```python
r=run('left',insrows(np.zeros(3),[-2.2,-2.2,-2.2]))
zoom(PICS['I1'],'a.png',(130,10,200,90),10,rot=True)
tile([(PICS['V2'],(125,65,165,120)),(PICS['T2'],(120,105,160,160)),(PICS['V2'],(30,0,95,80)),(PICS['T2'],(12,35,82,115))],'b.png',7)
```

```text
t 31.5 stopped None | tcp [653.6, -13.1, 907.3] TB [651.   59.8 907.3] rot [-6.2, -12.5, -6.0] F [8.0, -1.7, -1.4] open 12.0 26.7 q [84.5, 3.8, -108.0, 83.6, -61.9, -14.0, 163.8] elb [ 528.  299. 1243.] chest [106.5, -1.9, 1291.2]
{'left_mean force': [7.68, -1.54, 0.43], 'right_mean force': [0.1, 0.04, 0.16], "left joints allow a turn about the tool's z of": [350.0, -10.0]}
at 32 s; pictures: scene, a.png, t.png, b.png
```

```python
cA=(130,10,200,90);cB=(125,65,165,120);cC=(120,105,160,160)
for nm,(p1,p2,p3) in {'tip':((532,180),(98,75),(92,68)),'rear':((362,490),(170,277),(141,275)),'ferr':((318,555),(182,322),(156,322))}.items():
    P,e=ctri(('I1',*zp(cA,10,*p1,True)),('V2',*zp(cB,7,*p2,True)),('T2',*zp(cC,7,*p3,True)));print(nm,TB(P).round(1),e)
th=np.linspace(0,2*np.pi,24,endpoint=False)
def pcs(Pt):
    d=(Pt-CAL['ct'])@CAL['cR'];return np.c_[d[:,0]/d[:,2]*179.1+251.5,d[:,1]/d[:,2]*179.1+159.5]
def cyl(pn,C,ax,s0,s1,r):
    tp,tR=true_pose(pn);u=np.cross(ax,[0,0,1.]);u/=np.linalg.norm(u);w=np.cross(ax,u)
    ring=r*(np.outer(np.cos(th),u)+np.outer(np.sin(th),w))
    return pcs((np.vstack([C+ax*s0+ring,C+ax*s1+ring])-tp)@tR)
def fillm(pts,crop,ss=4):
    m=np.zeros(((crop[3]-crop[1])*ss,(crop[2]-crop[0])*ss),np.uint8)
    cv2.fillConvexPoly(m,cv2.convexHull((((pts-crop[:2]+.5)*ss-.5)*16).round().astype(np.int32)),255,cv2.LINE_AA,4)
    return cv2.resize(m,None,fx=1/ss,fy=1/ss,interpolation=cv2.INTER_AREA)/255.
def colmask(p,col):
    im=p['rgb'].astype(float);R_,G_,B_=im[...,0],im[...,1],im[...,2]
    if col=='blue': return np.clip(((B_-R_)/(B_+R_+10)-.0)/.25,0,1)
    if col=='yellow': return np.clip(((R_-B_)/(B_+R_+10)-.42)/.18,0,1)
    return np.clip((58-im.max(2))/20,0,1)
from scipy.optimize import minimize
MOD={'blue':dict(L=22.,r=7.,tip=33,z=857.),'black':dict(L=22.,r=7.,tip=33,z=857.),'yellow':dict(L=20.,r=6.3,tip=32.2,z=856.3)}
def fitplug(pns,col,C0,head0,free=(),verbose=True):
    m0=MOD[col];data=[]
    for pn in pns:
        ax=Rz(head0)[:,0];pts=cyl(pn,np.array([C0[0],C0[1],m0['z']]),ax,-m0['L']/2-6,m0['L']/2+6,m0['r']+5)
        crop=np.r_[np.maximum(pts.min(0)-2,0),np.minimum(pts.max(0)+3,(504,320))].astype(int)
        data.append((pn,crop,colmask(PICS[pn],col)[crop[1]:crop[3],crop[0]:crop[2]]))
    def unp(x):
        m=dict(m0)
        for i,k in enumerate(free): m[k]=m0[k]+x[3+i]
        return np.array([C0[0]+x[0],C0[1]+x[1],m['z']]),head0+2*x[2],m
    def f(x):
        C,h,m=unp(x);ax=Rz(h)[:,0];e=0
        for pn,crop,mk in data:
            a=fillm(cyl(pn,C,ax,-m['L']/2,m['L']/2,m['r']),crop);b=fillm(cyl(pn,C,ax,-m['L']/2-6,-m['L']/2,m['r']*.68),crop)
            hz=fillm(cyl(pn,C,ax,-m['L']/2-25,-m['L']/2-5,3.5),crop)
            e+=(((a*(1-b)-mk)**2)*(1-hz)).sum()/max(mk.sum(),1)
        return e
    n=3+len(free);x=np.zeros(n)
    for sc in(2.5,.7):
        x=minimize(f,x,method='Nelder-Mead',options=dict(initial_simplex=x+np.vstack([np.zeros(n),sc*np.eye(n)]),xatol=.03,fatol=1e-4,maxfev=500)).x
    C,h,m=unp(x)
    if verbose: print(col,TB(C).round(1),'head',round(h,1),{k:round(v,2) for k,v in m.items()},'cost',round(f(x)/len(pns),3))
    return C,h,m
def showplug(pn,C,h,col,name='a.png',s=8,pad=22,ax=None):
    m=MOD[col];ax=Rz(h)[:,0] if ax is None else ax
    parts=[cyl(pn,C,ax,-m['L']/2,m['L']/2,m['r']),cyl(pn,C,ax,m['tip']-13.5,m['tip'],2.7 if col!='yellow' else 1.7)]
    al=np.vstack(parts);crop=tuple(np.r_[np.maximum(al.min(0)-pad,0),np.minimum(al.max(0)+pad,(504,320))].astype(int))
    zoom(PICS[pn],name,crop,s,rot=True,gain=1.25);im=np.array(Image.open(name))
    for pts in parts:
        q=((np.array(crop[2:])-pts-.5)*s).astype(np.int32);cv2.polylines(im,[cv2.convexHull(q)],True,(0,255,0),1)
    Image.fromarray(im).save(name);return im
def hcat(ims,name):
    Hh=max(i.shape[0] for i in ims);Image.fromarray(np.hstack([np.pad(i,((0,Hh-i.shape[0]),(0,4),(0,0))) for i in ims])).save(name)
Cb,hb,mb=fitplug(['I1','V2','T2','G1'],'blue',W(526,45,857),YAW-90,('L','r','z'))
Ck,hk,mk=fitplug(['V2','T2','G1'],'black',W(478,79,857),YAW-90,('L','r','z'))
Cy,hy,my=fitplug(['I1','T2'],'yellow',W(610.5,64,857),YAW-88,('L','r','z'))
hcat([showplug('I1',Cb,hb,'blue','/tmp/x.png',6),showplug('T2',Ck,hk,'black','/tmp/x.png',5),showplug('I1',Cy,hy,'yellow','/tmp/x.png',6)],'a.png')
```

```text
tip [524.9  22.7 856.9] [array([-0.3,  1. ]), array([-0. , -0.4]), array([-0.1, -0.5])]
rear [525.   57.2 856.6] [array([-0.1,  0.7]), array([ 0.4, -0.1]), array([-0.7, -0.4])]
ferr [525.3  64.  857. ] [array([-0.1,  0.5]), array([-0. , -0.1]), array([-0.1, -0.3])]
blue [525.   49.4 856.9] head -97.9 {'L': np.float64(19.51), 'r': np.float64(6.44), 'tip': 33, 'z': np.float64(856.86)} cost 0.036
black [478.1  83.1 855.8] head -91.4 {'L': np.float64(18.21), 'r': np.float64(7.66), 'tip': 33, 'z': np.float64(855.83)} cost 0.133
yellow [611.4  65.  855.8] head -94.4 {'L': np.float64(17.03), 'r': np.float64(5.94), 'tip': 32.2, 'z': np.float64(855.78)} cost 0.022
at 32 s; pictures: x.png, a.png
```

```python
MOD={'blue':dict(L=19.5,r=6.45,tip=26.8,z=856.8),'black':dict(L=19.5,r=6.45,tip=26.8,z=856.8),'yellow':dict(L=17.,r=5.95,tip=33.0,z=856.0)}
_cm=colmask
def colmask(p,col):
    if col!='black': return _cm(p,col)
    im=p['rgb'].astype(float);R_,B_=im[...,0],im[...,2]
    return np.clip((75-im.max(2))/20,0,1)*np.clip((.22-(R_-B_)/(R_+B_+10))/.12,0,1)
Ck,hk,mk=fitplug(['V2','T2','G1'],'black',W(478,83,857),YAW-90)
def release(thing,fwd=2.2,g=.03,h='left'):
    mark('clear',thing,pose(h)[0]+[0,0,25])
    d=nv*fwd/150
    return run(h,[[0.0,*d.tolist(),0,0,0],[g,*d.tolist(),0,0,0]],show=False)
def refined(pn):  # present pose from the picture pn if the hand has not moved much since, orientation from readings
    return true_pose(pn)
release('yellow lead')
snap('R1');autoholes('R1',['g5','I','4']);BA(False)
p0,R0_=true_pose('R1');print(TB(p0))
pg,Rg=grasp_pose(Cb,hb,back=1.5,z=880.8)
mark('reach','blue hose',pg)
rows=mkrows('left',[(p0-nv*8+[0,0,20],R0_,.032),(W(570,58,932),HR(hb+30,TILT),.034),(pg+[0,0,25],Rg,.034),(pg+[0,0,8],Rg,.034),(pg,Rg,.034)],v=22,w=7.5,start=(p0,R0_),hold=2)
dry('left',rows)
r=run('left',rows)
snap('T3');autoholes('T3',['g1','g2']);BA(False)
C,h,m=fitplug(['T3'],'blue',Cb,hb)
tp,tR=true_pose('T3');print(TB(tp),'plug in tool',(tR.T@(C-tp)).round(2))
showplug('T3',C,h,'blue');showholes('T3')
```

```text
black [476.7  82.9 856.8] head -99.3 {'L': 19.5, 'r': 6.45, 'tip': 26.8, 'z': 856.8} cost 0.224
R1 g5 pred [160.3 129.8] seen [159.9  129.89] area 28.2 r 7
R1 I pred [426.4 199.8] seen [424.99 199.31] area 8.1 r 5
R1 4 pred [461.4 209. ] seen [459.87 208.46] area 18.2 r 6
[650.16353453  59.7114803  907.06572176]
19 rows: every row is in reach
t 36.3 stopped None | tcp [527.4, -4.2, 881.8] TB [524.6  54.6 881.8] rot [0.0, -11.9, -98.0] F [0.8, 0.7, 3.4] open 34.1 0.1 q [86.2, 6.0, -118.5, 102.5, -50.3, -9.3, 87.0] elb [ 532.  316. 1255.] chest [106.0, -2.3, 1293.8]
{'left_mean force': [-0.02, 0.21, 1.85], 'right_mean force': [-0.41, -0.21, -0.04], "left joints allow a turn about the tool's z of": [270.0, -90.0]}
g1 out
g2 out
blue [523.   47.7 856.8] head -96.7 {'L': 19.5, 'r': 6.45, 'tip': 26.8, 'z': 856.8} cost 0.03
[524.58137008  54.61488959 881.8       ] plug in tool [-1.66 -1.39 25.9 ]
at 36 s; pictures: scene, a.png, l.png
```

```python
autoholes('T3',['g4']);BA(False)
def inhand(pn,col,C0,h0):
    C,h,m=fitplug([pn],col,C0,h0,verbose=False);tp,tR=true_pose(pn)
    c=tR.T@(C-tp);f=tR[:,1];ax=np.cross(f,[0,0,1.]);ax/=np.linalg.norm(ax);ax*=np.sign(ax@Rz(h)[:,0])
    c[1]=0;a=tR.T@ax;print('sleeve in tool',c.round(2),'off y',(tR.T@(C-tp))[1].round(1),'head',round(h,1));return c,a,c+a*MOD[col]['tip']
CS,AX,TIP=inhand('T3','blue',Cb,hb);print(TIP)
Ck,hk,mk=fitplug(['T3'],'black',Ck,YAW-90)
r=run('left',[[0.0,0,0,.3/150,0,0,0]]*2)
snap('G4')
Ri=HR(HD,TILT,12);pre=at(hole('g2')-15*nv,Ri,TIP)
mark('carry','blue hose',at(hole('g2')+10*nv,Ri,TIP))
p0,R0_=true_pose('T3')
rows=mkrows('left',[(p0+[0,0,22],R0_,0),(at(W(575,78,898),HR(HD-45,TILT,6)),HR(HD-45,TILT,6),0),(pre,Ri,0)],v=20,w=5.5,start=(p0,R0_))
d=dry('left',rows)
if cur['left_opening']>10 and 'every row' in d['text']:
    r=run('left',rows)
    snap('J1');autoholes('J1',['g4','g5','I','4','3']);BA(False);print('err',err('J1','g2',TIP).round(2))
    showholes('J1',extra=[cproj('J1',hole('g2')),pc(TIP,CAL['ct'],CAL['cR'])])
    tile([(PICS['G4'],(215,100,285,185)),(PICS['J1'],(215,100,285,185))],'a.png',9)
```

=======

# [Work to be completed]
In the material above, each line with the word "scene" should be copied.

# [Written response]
at 32 s; pictures: scene, a.png, t.png, b.png
at 36 s; pictures: scene, a.png, l.png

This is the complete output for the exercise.